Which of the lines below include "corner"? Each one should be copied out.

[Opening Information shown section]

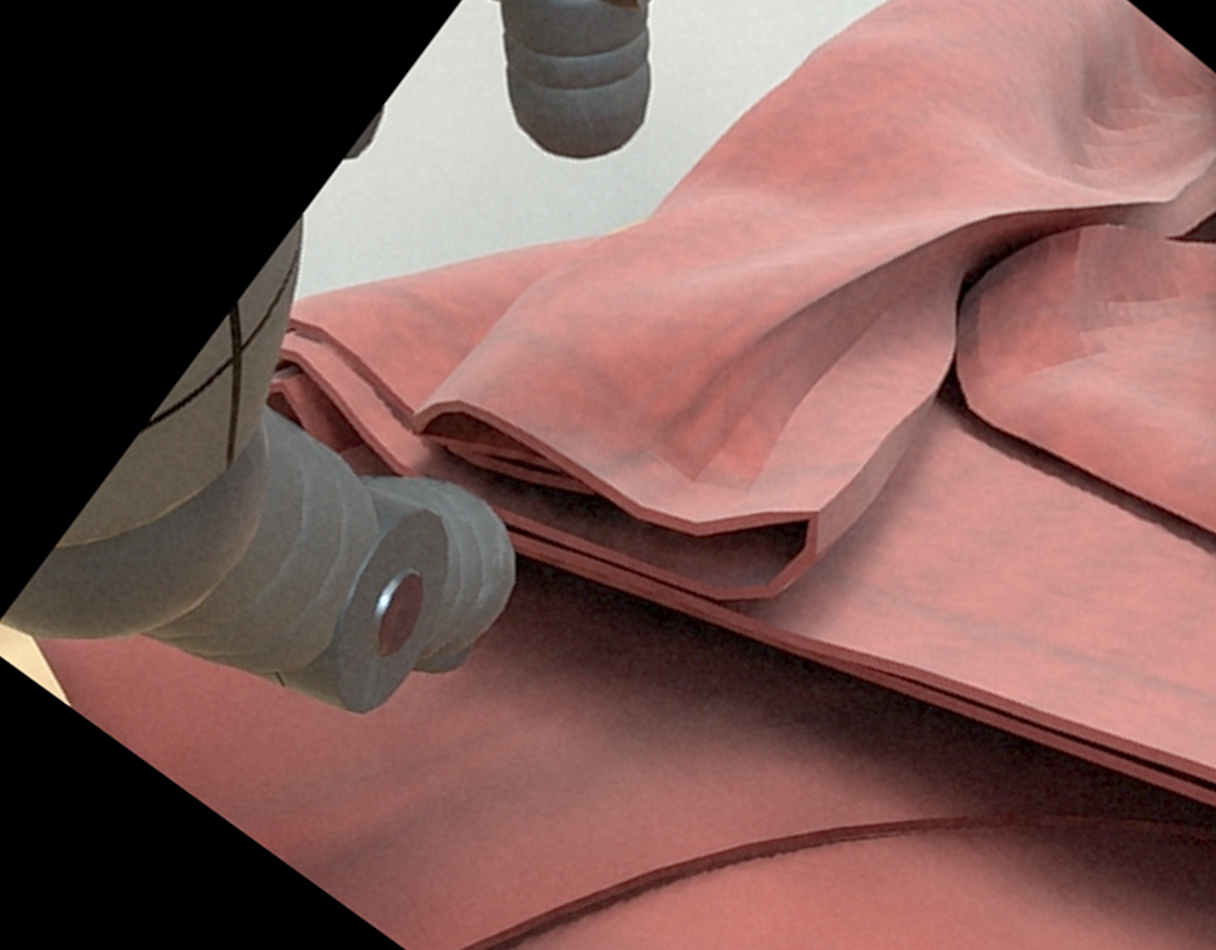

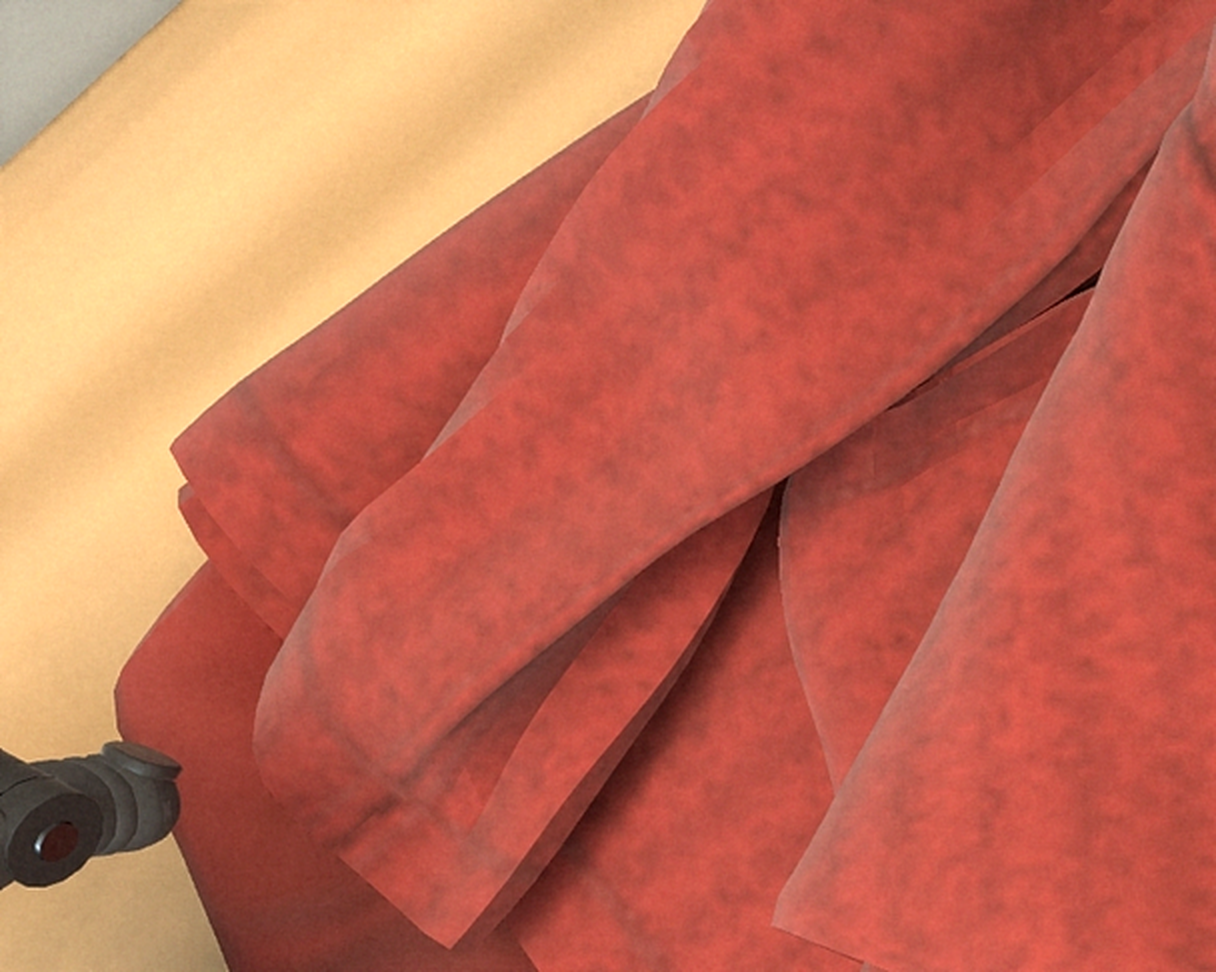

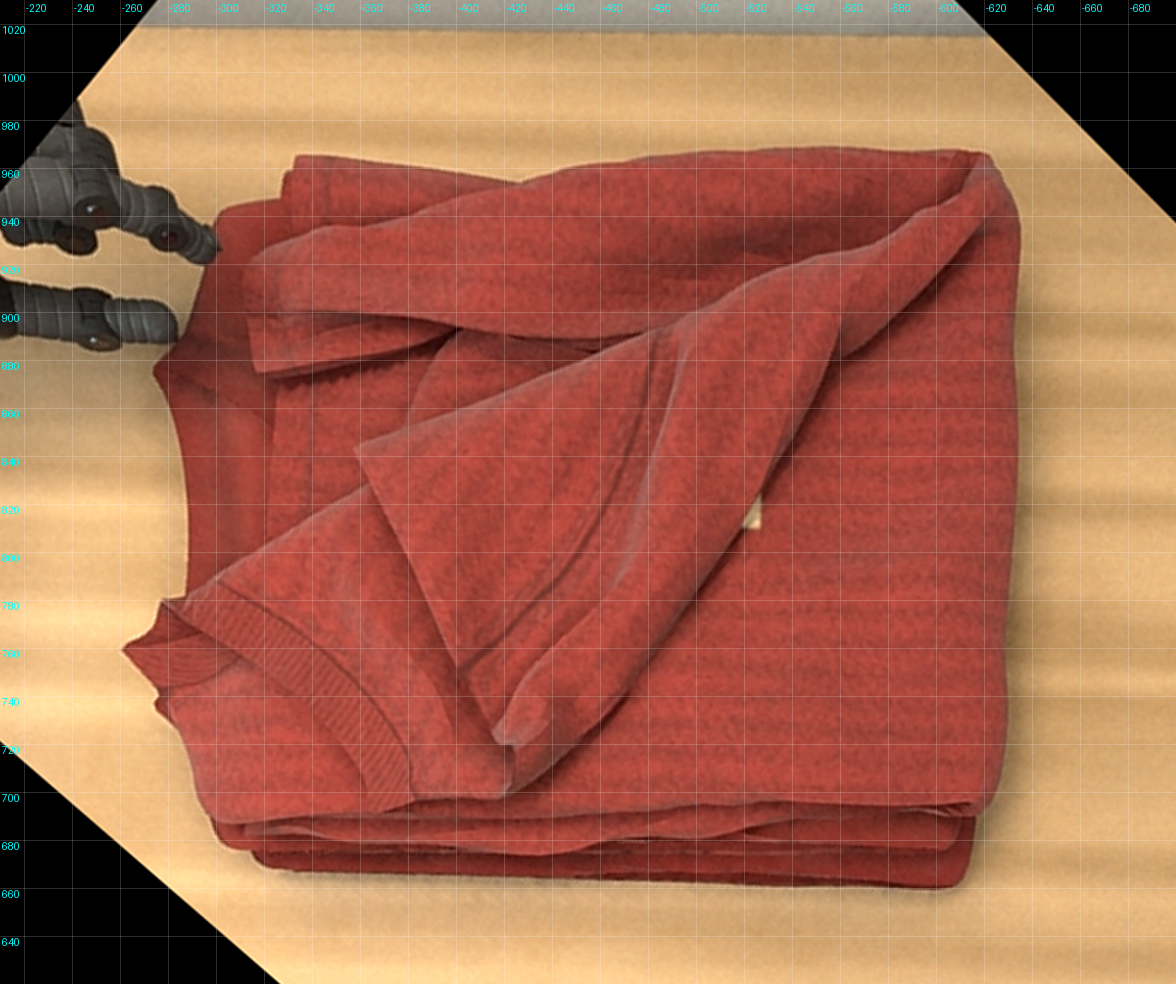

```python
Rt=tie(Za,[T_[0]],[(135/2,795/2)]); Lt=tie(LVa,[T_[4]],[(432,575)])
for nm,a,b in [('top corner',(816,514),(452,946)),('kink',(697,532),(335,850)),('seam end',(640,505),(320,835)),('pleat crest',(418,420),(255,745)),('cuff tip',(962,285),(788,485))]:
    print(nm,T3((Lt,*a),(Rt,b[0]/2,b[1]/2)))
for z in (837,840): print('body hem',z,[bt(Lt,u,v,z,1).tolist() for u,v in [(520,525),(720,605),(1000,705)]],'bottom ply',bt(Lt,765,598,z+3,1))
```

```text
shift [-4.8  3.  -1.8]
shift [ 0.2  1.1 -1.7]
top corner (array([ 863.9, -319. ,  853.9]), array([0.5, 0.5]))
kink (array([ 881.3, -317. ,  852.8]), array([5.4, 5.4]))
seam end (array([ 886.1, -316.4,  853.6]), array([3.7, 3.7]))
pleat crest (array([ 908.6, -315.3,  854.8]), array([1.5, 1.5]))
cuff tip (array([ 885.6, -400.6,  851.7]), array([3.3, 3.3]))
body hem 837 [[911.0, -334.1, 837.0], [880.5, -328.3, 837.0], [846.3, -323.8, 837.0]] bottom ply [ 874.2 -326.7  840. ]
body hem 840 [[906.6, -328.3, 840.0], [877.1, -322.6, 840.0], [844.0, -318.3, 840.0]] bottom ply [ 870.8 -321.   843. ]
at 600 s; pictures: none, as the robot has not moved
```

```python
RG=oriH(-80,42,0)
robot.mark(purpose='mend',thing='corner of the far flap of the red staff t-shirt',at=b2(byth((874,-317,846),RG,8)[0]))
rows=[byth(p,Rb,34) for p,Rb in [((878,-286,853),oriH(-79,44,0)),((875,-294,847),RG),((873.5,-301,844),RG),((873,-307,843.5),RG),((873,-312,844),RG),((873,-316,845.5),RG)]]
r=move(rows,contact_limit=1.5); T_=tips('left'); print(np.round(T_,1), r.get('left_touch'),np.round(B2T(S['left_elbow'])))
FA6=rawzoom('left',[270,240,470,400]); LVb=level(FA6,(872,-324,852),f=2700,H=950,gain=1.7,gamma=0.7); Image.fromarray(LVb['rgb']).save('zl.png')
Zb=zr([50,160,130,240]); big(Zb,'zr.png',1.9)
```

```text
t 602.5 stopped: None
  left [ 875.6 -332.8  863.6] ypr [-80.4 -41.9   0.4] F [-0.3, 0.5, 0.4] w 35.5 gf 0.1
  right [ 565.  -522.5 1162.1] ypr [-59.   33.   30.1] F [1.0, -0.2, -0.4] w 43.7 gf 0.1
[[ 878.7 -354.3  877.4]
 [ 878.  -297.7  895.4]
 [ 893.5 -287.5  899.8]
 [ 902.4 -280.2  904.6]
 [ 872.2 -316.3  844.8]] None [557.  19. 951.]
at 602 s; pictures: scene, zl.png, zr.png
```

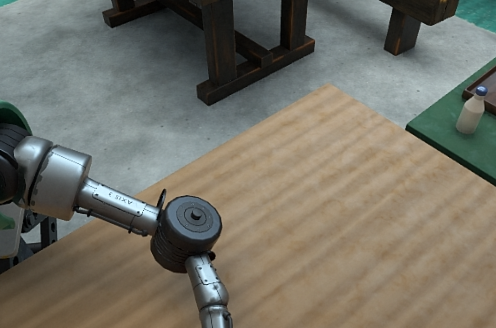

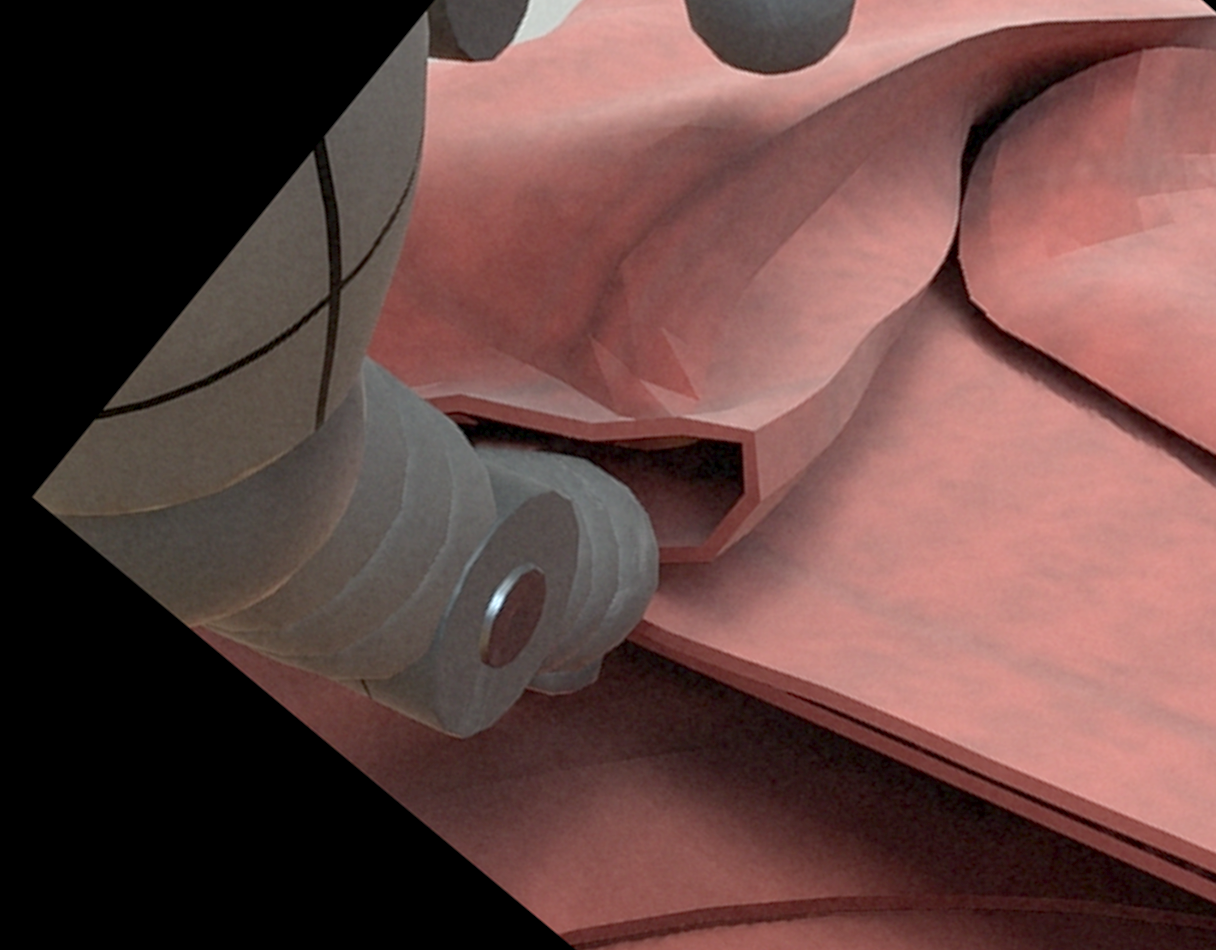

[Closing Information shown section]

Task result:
for nm,a,b in [('top corner',(816,514),(452,946)),('kink',(697,532),(335,850)),('seam end',(640,505),(320,835)),('pleat crest',(418,420),(255,745)),('cuff tip',(962,285),(788,485))]:
top corner (array([ 863.9, -319. ,  853.9]), array([0.5, 0.5]))
robot.mark(purpose='mend',thing='corner of the far flap of the red staff t-shirt',at=b2(byth((874,-317,846),RG,8)[0]))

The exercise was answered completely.